Dans une lettre de cinq pages publiée par la revue scientifique The Lancet, un groupe de 216 médecins de toutes spécialités, issus de 33 pays allant de Cuba à l’Australie en passant par la Suède, l’Allemagne, le Sri Lanka, les Etats-Unis, la Grèce ou encore la Tunisie, dénonce avec vigueur la «torture» que subit selon eux le fondateur de Wikileaks Julian Assange. Ils lancent une alerte sur son état de santé et exigent «sa libération immédiate».
La torture d’Assange pourrait bien faciliter sa mort
Les auteurs de cette lettre, appartenant au collectif Doctors for Assange, n’ont pas eu l’occasion d’examiner personnellement Julian Assange mais ils revendiquent cette action au nom de leur obligation professionnelle et éthique de dénoncer la torture. «La torture d’Assange pourrait bien faciliter sa mort. Le silence doit être rompu», écrivent-ils.
L’état de santé du journaliste fait régulièrement l’objet d’alertes de la part de son équipe de défense et de sa famille. Les 216 médecins dénoncent en particulier les «violations continues des droits humains et juridiques de Julian Assange, aux mains des autorités judiciaires et pénitentiaires au cours de la procédure d’extradition». Ils pointent également son isolement 23 heures sur 24 dans sa cellule de la prison de haute sécurité de Belmarsh, près de Londres, et les grands obstacles que rencontrent ses avocats pour s’entretenir pour préparer sa défense. Les médecins rappellent que, pendant la première partie du procès en extradition, le 24 février, Assange «a été cantonné à un box en vitres pare-balles d’où il lui était impossible de suivre l’audience, on lui a refusé de s’entretenir avec ses avocats.
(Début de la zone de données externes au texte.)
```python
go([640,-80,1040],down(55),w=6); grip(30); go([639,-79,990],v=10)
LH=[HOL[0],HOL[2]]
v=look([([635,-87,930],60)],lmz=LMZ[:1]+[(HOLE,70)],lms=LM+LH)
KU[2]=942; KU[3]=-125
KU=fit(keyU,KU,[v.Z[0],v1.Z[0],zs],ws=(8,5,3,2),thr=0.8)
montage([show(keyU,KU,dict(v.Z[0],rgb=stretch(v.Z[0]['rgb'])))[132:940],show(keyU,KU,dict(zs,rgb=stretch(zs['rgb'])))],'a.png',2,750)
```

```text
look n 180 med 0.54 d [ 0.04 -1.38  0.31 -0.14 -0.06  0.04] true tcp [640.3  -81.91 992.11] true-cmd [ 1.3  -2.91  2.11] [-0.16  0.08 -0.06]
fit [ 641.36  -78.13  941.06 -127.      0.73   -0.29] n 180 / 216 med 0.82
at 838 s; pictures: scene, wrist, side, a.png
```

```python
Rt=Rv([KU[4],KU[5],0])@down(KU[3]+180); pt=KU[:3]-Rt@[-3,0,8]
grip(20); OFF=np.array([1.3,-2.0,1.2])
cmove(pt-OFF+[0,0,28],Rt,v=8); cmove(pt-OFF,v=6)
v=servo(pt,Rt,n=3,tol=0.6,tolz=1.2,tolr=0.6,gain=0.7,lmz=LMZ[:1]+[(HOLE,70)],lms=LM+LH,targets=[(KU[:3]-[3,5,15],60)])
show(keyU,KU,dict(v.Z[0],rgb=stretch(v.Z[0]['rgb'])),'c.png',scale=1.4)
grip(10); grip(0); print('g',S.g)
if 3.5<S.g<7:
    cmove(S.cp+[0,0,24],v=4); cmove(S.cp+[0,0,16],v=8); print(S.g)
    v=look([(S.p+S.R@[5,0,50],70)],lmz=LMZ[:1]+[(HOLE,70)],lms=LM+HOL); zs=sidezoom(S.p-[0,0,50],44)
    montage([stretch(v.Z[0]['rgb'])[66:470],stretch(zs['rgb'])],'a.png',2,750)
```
Il a été fouillé à nu, menotté onze fois, déplacé dans onze cellules différentes et certains documents confidentiels de sa défense ont été saisis».
«Détruire la personnalité de l’individu»
En outre, Julian Assange, comme tous ses co-détenus, n’a pas pu recevoir de visite de ses proches durant toute la durée de la crise sanitaire. «L’isolation et une stimulation insuffisante sont des techniques de tortures majeures, capables de déclencher un désespoir important, de la désorientation, de la déstabilisation et la désintégration de fonctions mentales et psychologiques cruciales», décrivent les médecins signataires de la lettre. Ils dénoncent à cet égard le refus de la justice britannique d’accorder une libération conditionnelle au journaliste afin de le protéger de la pandémie de Covid-19, particulièrement virulente en milieu carcéral, d’autant plus, rappellent-ils, que le journaliste «souffre d’insuffisance respiratoire chronique», le rendant encore plus vulnérable. «Assange court un risque important de contracter le coronavirus et d’y succomber», affirment les auteurs de la lettre.
[Assange présente] tous les symptômes typiques d’une personne soumise à une torture psychologique
„Should #Assange die in a #UK prison, as #SRTorture has warned, he will effectively have been tortured to death. The medical profession cannot afford to stand silently by, on the wrong side of #Torture & history, while such a travesty unfolds.“ Thanks @TheLancet@Doctors4Assangehttps://t.co/kBOww7DIpb
— Nils Melzer (@NilsMelzer) June 26, 2020
Les signataires de la lettre s’appuient également sur les travaux de Nils Melzer, rapporteur spécial des Nations Unies sur la torture, qui avait rendu visite à Julian Assange en prison, accompagné de deux experts médicaux spécialisés dans l’évaluation de la torture en mai 2019. Le diagnostic était formel : Assange présentait «tous les symptômes typiques d’une personne soumise à une torture psychologique». Une torture qui selon Nils Melzer vise à «détruire la personnalité de l’individu». «Du point de vue médical, les risques pour la vie et la santé de Julian Assange n’ont pu qu’augmenter «de manière aiguë depuis les avertissements du professeur Melzer», ajoutent les médecins signataires.
La publication du texte intervient deux jours après que la justice étasunienne a annoncé un renforcement de l’accusation qui pèse sur Julian Assange. Wikileaks a commenté l’information la qualifiant de «nouvelle tentative pathétique du [département américain de la Justice] de tromper le public». Et les médecins signataires ne sont pas dupes. Cette annonce constitue «une escalade dans les tactiques de torture psychologique», a dénoncé l’une des signataires de la lettre, Lissa Johnson, psychiatre australienne, dans un communiqué. «Continuer de détenir Assange dans ces conditions revient à torturer un éditeur et un journaliste», concluent les médecins dans le Lancet. 60 d’entre eux avaient déjà dénoncé la situation de l’Australien en novembre 2019.